Curiosamente, essa escatologia também está presente no Islã. Para os muçulmanos, Jerusalém (Al-Quds) é a terceira cidade mais sagrada, depois de Meca e Medina. Ali, segundo a tradição, o profeta Muhammad ascendeu aos céus na chamada Noite da Ascensão (Isra e Mi'raj). Na escatologia islâmica, Jerusalém será palco dos eventos finais, quando o Mahdi (o “Guiado por Deus”) retornará para restaurar a justiça antes do fim dos tempos. Assim como para judeus e cristãos, Jerusalém tem peso apocalíptico no Islã: não apenas geográfico, mas cósmico. Isso explica por que os conflitos em torno da cidade ultrapassam o plano político — são guerras carregadas de misticismo, símbolos e memórias do fim.
Hoje, Israel é um Estado moderno, com cerca de 74% da população identificada como judia, 18% muçulmana e 2% cristã. Mas a convivência é marcada por apartheid, vigilância militar, colonatos ilegais e humilhação cotidiana. A mística da promessa virou doutrina de segurança nacional. A terra virou ídolo. A fé, retórica bélica. O outro, inimigo.
O Israel bíblico era chamado a ser luz para as nações (Is 49,6); o moderno Estado de Israel tornou-se reflexo das trevas do mundo: segregação, domínio e impunidade. A verdadeira terra prometida não é uma questão de controle, mas de comunhão. “Ai dos que transformam o direito em veneno e lançam por terra a justiça!” (Am 5)¹¹.
A Terra Prometida não é herança de quem a domina pela força, mas de quem caminha com humildade, compartilha o pão, respeita o estrangeiro e não oprime o fraco. Entre a terra prometida e a terra ferida, que a humanidade possa reencontrar a memória do sagrado: não aquela que abençoa impérios, mas a que ouve o clamor do oprimido e faz brotar a justiça como rio caudaloso.
Notas
[^1]: BIBLIA. Gênesis 12,1-3; 15,18. Tradução da Bíblia Sagrada. São Paulo: Sociedade Bíblica do Brasil, 1994.
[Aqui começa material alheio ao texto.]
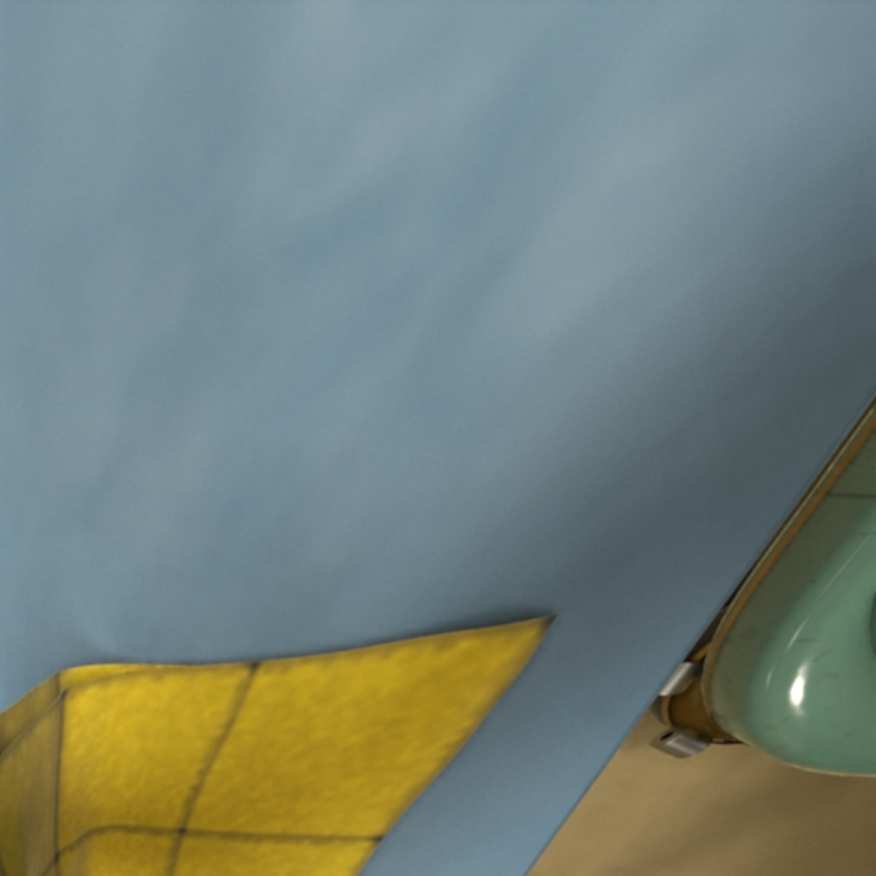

[^2]: DEUTERONÔMIO 8,11-20. Tradução da Bíblia Sagrada. São Paulo: Sociedade Bíblica do Brasil, 1994.
[^3]: BIBLIA. Josué 6-8. Tradução da Bíblia Sagrada. São Paulo: Sociedade Bíblica do Brasil, 1994.
[^4]: FINKELSTEIN, Israel; SILBERMAN, Neil Asher. The Bible Unearthed: Archaeology’s New Vision of Ancient Israel and the Origin of Its Sacred Texts. New York: Free Press, 2001.
[^5]: BIBLIA. Josué 23,12-16. Tradução da Bíblia Sagrada. São Paulo: Sociedade Bíblica do Brasil, 1994.
[^6]: BIBLIA. Isaías 29,13. Tradução da Bíblia Sagrada. São Paulo: Sociedade Bíblica do Brasil, 1994.
[^7]: BIBLIA. Gênesis 16 e 21. Tradução da Bíblia Sagrada. São Paulo: Sociedade Bíblica do Brasil, 1994.
[^8]: BIBLIA. Gênesis 21,13.18. Tradução da Bíblia Sagrada. São Paulo: Sociedade Bíblica do Brasil, 1994.
[^9]: BIBLIA. Gênesis 33. Tradução da Bíblia Sagrada. São Paulo: Sociedade Bíblica do Brasil, 1994.
[^10]: BIBLIA. Amós 5. Tradução da Bíblia Sagrada. São Paulo: Sociedade Bíblica do Brasil, 1994.
[^11]: BIBLIA. Amós 5,7. Tradução da Bíblia Sagrada. São Paulo: Sociedade Bíblica do Brasil, 1994.